Tuesday January 29, 10 AM, 301 TMCB: Jesse Thorner, Stanford.

Tuesday March 12, 10 AM, 301 TMCB: Jeremy Rouse, Wake Forest. Title: Integers represented by quadratic forms. Abstract: An integral quadratic form Q is a polynomial with integer coefficients in some number of variables where each term has degree 2. In this talk, we'll give a survey of the problem of given a form Q, determining which integers it represents, beginning with Fermat's result that every prime number that is one more than a multiple of 4 is a sum of two squares, and Lagrange's theorem that every positive integer is a sum of four squares. We will also discuss the dual problem: given a set S of integers, determining all quadratic forms that represent everything in S. The talk will highlight a number of results that were proven by undergraduate and graduate students.

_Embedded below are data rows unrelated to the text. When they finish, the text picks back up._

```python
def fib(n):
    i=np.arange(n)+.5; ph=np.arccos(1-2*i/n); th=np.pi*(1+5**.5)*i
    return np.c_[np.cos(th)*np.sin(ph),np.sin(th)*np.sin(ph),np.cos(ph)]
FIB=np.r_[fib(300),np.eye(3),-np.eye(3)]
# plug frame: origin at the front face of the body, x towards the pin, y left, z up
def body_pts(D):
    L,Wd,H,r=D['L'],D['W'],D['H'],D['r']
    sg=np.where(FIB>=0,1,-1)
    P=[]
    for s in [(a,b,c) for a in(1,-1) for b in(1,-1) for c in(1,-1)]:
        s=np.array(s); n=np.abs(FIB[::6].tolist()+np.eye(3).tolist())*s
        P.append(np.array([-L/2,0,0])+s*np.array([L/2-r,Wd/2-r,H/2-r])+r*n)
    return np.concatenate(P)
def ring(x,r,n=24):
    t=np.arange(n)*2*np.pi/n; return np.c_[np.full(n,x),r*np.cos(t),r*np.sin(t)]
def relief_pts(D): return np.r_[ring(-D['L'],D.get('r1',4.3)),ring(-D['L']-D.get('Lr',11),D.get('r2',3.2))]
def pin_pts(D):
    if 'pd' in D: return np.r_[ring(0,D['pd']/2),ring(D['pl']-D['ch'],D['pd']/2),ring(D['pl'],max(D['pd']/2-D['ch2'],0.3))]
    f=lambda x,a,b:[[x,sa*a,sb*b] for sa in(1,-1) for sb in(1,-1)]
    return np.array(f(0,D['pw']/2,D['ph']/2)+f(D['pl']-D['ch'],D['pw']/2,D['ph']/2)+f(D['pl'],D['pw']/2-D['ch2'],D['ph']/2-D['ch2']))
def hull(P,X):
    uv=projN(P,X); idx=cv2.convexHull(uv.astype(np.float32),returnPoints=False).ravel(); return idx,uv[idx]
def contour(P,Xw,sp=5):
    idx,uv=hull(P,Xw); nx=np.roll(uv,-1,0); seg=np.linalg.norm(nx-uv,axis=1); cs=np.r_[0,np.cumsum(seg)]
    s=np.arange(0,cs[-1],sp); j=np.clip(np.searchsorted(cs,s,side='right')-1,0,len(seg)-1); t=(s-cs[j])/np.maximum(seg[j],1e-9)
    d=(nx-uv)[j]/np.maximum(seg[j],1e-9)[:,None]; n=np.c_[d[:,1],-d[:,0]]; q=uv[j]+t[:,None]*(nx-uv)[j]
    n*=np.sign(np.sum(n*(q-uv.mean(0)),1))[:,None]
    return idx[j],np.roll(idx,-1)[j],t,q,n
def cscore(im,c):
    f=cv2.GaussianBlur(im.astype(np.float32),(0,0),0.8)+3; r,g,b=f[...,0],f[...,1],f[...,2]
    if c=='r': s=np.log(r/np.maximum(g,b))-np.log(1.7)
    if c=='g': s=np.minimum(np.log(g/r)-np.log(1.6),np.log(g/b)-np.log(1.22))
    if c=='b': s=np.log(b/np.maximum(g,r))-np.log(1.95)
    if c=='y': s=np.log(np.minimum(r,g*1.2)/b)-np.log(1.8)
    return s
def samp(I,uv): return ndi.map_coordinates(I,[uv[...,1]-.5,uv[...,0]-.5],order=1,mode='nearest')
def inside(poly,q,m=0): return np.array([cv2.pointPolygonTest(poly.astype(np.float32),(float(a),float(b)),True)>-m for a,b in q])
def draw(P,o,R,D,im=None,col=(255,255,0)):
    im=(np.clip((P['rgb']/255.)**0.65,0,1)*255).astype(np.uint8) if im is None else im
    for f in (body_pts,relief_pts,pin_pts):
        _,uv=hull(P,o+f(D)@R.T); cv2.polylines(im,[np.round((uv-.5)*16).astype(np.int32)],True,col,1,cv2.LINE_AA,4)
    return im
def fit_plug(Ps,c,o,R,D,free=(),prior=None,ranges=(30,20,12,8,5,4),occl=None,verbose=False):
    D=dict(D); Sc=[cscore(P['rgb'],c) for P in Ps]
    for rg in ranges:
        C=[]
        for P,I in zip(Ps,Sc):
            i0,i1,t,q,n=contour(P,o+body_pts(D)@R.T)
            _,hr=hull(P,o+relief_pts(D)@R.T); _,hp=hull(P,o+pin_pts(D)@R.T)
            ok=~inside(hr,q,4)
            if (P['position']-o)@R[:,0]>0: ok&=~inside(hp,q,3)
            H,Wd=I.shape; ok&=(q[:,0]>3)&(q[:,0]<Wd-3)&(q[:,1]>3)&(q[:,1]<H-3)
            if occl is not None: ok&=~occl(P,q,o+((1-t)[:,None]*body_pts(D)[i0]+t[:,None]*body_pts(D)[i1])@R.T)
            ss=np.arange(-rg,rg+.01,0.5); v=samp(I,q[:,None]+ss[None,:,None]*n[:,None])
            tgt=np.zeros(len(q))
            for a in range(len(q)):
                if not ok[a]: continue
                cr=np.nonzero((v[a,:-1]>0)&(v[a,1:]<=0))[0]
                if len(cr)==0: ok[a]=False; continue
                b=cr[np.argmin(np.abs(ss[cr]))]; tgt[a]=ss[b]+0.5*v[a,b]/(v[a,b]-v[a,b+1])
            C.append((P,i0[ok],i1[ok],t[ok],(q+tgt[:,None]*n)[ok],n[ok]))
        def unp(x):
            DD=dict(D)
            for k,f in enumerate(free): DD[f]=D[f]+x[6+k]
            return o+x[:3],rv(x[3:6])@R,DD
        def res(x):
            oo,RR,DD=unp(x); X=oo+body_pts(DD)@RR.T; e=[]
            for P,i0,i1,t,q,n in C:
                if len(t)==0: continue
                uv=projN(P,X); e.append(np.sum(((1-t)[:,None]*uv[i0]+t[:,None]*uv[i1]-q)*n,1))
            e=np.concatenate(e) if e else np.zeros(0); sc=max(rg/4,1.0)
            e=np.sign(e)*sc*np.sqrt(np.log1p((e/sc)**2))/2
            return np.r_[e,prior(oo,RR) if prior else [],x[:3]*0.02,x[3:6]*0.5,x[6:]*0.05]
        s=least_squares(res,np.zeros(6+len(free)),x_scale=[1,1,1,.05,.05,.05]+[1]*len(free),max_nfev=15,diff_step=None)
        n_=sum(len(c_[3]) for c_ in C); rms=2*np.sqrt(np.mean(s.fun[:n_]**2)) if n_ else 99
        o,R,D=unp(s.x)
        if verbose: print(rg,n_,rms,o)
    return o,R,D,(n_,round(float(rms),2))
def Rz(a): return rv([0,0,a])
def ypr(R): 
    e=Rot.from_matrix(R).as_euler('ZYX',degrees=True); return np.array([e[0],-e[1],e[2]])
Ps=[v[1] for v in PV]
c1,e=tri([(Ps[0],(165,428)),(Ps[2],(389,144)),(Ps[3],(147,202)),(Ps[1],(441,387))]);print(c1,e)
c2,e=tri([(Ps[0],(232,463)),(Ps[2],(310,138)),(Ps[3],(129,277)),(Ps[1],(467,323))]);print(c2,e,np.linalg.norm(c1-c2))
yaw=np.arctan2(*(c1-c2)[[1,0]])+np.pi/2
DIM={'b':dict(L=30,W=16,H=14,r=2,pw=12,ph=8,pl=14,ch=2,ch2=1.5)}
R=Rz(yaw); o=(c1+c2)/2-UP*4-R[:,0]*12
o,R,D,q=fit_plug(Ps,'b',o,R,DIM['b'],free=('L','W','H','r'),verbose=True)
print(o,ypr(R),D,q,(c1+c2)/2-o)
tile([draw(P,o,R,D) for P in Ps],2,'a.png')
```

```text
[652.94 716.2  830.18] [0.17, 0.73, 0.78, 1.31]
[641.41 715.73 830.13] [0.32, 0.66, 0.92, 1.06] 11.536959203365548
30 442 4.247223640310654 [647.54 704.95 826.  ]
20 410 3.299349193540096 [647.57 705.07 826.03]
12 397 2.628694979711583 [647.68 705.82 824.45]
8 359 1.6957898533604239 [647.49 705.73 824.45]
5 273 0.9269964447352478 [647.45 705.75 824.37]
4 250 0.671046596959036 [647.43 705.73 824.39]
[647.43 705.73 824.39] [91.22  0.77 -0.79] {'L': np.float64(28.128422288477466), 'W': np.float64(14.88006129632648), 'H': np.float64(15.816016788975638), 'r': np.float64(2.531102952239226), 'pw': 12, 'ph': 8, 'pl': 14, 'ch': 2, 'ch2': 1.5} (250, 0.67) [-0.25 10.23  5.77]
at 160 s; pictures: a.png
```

Tuesday April 9, 10 AM, 301 TMCB: Cristian Popescu, UCSD. Title: The Arithmetic of Special Values of L-functions. Abstract: In this lecture I will discuss a couple of conjectures on special values of global and p-adic Artin L-functions and describe progress on these in several projects joint with Greither (Munich), Snellman (BYU), and Stone (Florida State).

Tuesday September 20, 10 AM, 301 TMCB: Robert Schneider, University of Georgia

Thursday September 14, 4 PM, 135 TMCB: Ken Ono, Emory University. Title: Can’t you just feel the moonshine? Abstract: Richard Borcherds won the Fields medal in 1998 for his proof of the Monstrous Moonshine Conjecture. Formulated in 1979 by John Conway and Simon Norton, the conjecture asserts that the representation theory of the Monster, the largest sporadic finite simple group, is dictated by a distinguished set of modular functions. This conjecture arose from astonishing coincidences noticed by finite group theorists and arithmetic geometers. Recently, mathematical physicists have revisited moonshine, and they discovered evidence of undiscovered moonshine which some believe will have applications to string theory and 3d quantum gravity. The speaker and his collaborators have been developing the mathematical facets of this theory, and have proved the conjectures which have been formulated. These results include a proof of the Umbral Moonshine Conjecture, and recently the last remaining problem raised by Conway and Norton in their groundbreaking 1979 paper. The most recent Moonshine yields unexpected applications to the arithmetic of elliptic curves thanks to theorems related to the Birch and Swinnerton-Dyer Conjecture and the Main Conjectures of Iwasawa theory for modular forms. This is joint work with John Duncan, Michael Griffin and Michael Mertens.

Friday September 15, 6:30 PM, Nelke Theatre (HFAC): Ken Ono, Emory University. Title: Why does Ramanujan, “The Man Who Knew Infinity”, matter? Abstract: This lecture is about Srinivasa Ramanujan, “The Man Who Knew Infinity”. Ramanujan was a self-trained two-time college dropout who left behind 3 notebooks filled with equations that mathematicians are still trying to figure out today. He claimed that his ideas came to him as visions from an Indian goddess. This lecture is about why Ramanujan matters. The speaker is an Associate Producer of the film "The Man Who Knew Infinity" (starring Dev Patel and Jeremy Irons) about Ramanujan. He will share several clips from the film in the lecture, and will also tell stories about the production and promotion of the film. The talk will be followed by a showing of the film.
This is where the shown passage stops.